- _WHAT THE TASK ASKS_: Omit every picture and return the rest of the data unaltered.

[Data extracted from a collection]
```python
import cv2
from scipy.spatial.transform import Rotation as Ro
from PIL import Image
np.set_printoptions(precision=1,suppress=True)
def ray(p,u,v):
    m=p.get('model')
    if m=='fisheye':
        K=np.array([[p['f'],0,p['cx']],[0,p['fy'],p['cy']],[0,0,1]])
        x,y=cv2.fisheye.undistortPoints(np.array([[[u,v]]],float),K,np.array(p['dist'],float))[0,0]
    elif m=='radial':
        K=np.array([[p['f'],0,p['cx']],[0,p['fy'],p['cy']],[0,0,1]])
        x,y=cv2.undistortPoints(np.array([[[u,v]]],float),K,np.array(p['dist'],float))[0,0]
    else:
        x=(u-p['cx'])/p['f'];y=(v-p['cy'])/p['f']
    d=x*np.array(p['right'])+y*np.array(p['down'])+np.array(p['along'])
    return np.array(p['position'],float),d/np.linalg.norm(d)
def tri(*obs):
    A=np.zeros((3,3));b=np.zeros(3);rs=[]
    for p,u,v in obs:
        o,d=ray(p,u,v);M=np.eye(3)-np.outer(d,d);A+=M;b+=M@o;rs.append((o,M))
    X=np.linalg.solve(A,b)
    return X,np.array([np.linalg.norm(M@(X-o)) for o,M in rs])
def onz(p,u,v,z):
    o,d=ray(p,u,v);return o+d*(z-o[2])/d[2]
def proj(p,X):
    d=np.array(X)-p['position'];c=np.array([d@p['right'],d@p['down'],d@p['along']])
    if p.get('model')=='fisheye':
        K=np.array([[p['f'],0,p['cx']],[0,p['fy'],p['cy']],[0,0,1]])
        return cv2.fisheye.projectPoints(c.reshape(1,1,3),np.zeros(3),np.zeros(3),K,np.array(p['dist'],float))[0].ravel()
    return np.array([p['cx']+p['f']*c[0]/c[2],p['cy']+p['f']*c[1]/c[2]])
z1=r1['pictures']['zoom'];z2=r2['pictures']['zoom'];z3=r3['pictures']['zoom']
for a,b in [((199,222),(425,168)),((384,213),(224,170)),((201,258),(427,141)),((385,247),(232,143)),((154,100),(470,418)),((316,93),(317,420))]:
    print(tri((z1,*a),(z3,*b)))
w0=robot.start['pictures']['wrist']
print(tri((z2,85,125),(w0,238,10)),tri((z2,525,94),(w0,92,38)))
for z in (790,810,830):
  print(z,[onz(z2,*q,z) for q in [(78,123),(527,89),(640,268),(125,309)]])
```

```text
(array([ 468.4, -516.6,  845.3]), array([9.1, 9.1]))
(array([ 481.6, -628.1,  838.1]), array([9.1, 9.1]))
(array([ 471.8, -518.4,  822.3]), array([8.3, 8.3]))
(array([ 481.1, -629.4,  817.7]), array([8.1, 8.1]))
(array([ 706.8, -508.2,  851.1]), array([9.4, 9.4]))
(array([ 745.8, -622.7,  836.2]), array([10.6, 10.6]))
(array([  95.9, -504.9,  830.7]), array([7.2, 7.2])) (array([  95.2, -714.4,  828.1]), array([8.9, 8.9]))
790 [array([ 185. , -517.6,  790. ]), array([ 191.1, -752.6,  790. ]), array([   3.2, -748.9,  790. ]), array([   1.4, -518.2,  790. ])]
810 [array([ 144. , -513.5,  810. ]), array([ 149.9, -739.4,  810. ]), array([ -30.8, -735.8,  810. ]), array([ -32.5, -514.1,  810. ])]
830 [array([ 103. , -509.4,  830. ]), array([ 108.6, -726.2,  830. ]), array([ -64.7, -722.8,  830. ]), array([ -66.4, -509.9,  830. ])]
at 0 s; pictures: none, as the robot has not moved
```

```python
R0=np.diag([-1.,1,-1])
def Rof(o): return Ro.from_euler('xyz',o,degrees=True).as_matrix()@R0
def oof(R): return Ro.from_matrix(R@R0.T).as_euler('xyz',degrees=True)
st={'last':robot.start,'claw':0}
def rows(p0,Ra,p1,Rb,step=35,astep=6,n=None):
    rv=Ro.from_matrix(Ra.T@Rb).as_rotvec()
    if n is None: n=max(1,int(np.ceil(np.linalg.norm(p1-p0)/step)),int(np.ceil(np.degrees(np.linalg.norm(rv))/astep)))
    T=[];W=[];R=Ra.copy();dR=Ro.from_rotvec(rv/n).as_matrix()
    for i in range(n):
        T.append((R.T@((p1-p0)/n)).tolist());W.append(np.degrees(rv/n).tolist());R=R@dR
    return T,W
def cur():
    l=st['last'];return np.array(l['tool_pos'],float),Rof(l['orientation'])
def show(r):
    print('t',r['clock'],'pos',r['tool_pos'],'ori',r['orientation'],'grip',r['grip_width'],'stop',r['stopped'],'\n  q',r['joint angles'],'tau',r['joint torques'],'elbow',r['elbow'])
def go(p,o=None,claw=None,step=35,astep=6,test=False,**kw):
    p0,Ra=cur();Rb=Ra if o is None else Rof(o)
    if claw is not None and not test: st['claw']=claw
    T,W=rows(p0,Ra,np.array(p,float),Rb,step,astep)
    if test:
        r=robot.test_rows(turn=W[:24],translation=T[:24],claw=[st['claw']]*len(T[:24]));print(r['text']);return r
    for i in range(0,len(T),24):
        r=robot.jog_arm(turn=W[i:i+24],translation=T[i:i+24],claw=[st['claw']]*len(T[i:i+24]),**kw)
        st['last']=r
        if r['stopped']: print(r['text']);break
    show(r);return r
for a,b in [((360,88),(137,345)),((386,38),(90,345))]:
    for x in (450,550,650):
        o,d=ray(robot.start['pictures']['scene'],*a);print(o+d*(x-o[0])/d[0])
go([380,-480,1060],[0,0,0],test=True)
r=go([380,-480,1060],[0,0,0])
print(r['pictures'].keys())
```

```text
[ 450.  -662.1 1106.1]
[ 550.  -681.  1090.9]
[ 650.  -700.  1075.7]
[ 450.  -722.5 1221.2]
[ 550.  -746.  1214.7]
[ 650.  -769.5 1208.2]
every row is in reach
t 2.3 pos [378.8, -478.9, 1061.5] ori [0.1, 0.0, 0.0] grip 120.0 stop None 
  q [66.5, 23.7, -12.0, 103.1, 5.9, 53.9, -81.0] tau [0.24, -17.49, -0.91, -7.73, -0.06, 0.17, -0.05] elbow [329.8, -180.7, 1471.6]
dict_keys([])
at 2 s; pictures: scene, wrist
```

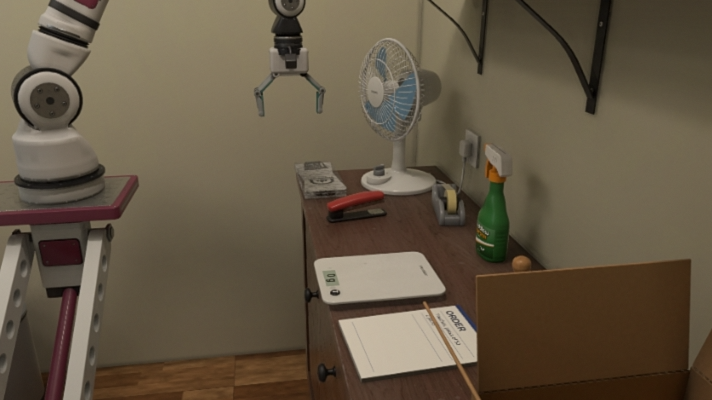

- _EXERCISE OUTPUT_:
```python
import cv2
from scipy.spatial.transform import Rotation as Ro
from PIL import Image
np.set_printoptions(precision=1,suppress=True)
def ray(p,u,v):
    m=p.get('model')
    if m=='fisheye':
        K=np.array([[p['f'],0,p['cx']],[0,p['fy'],p['cy']],[0,0,1]])
        x,y=cv2.fisheye.undistortPoints(np.array([[[u,v]]],float),K,np.array(p['dist'],float))[0,0]
    elif m=='radial':
        K=np.array([[p['f'],0,p['cx']],[0,p['fy'],p['cy']],[0,0,1]])
        x,y=cv2.undistortPoints(np.array([[[u,v]]],float),K,np.array(p['dist'],float))[0,0]
    else:
        x=(u-p['cx'])/p['f'];y=(v-p['cy'])/p['f']
    d=x*np.array(p['right'])+y*np.array(p['down'])+np.array(p['along'])
    return np.array(p['position'],float),d/np.linalg.norm(d)
def tri(*obs):
    A=np.zeros((3,3));b=np.zeros(3);rs=[]
    for p,u,v in obs:
        o,d=ray(p,u,v);M=np.eye(3)-np.outer(d,d);A+=M;b+=M@o;rs.append((o,M))
    X=np.linalg.solve(A,b)
    return X,np.array([np.linalg.norm(M@(X-o)) for o,M in rs])
def onz(p,u,v,z):
    o,d=ray(p,u,v);return o+d*(z-o[2])/d[2]
def proj(p,X):
    d=np.array(X)-p['position'];c=np.array([d@p['right'],d@p['down'],d@p['along']])
    if p.get('model')=='fisheye':
        K=np.array([[p['f'],0,p['cx']],[0,p['fy'],p['cy']],[0,0,1]])
        return cv2.fisheye.projectPoints(c.reshape(1,1,3),np.zeros(3),np.zeros(3),K,np.array(p['dist'],float))[0].ravel()
    return np.array([p['cx']+p['f']*c[0]/c[2],p['cy']+p['f']*c[1]/c[2]])
z1=r1['pictures']['zoom'];z2=r2['pictures']['zoom'];z3=r3['pictures']['zoom']
for a,b in [((199,222),(425,168)),((384,213),(224,170)),((201,258),(427,141)),((385,247),(232,143)),((154,100),(470,418)),((316,93),(317,420))]:
    print(tri((z1,*a),(z3,*b)))
w0=robot.start['pictures']['wrist']
print(tri((z2,85,125),(w0,238,10)),tri((z2,525,94),(w0,92,38)))
for z in (790,810,830):
  print(z,[onz(z2,*q,z) for q in [(78,123),(527,89),(640,268),(125,309)]])
```

```text
(array([ 468.4, -516.6,  845.3]), array([9.1, 9.1]))
(array([ 481.6, -628.1,  838.1]), array([9.1, 9.1]))
(array([ 471.8, -518.4,  822.3]), array([8.3, 8.3]))
(array([ 481.1, -629.4,  817.7]), array([8.1, 8.1]))
(array([ 706.8, -508.2,  851.1]), array([9.4, 9.4]))
(array([ 745.8, -622.7,  836.2]), array([10.6, 10.6]))
(array([  95.9, -504.9,  830.7]), array([7.2, 7.2])) (array([  95.2, -714.4,  828.1]), array([8.9, 8.9]))
790 [array([ 185. , -517.6,  790. ]), array([ 191.1, -752.6,  790. ]), array([   3.2, -748.9,  790. ]), array([   1.4, -518.2,  790. ])]
810 [array([ 144. , -513.5,  810. ]), array([ 149.9, -739.4,  810. ]), array([ -30.8, -735.8,  810. ]), array([ -32.5, -514.1,  810. ])]
830 [array([ 103. , -509.4,  830. ]), array([ 108.6, -726.2,  830. ]), array([ -64.7, -722.8,  830. ]), array([ -66.4, -509.9,  830. ])]
at 0 s; pictures: none, as the robot has not moved
```

```python
R0=np.diag([-1.,1,-1])
def Rof(o): return Ro.from_euler('xyz',o,degrees=True).as_matrix()@R0
def oof(R): return Ro.from_matrix(R@R0.T).as_euler('xyz',degrees=True)
st={'last':robot.start,'claw':0}
def rows(p0,Ra,p1,Rb,step=35,astep=6,n=None):
    rv=Ro.from_matrix(Ra.T@Rb).as_rotvec()
    if n is None: n=max(1,int(np.ceil(np.linalg.norm(p1-p0)/step)),int(np.ceil(np.degrees(np.linalg.norm(rv))/astep)))
    T=[];W=[];R=Ra.copy();dR=Ro.from_rotvec(rv/n).as_matrix()
    for i in range(n):
        T.append((R.T@((p1-p0)/n)).tolist());W.append(np.degrees(rv/n).tolist());R=R@dR
    return T,W
def cur():
    l=st['last'];return np.array(l['tool_pos'],float),Rof(l['orientation'])
def show(r):
    print('t',r['clock'],'pos',r['tool_pos'],'ori',r['orientation'],'grip',r['grip_width'],'stop',r['stopped'],'\n  q',r['joint angles'],'tau',r['joint torques'],'elbow',r['elbow'])
def go(p,o=None,claw=None,step=35,astep=6,test=False,**kw):
    p0,Ra=cur();Rb=Ra if o is None else Rof(o)
    if claw is not None and not test: st['claw']=claw
    T,W=rows(p0,Ra,np.array(p,float),Rb,step,astep)
    if test:
        r=robot.test_rows(turn=W[:24],translation=T[:24],claw=[st['claw']]*len(T[:24]));print(r['text']);return r
    for i in range(0,len(T),24):
        r=robot.jog_arm(turn=W[i:i+24],translation=T[i:i+24],claw=[st['claw']]*len(T[i:i+24]),**kw)
        st['last']=r
        if r['stopped']: print(r['text']);break
    show(r);return r
for a,b in [((360,88),(137,345)),((386,38),(90,345))]:
    for x in (450,550,650):
        o,d=ray(robot.start['pictures']['scene'],*a);print(o+d*(x-o[0])/d[0])
go([380,-480,1060],[0,0,0],test=True)
r=go([380,-480,1060],[0,0,0])
print(r['pictures'].keys())
```

```text
[ 450.  -662.1 1106.1]
[ 550.  -681.  1090.9]
[ 650.  -700.  1075.7]
[ 450.  -722.5 1221.2]
[ 550.  -746.  1214.7]
[ 650.  -769.5 1208.2]
every row is in reach
t 2.3 pos [378.8, -478.9, 1061.5] ori [0.1, 0.0, 0.0] grip 120.0 stop None 
  q [66.5, 23.7, -12.0, 103.1, 5.9, 53.9, -81.0] tau [0.24, -17.49, -0.91, -7.73, -0.06, 0.17, -0.05] elbow [329.8, -180.7, 1471.6]
dict_keys([])
at 2 s; pictures: scene, wrist
```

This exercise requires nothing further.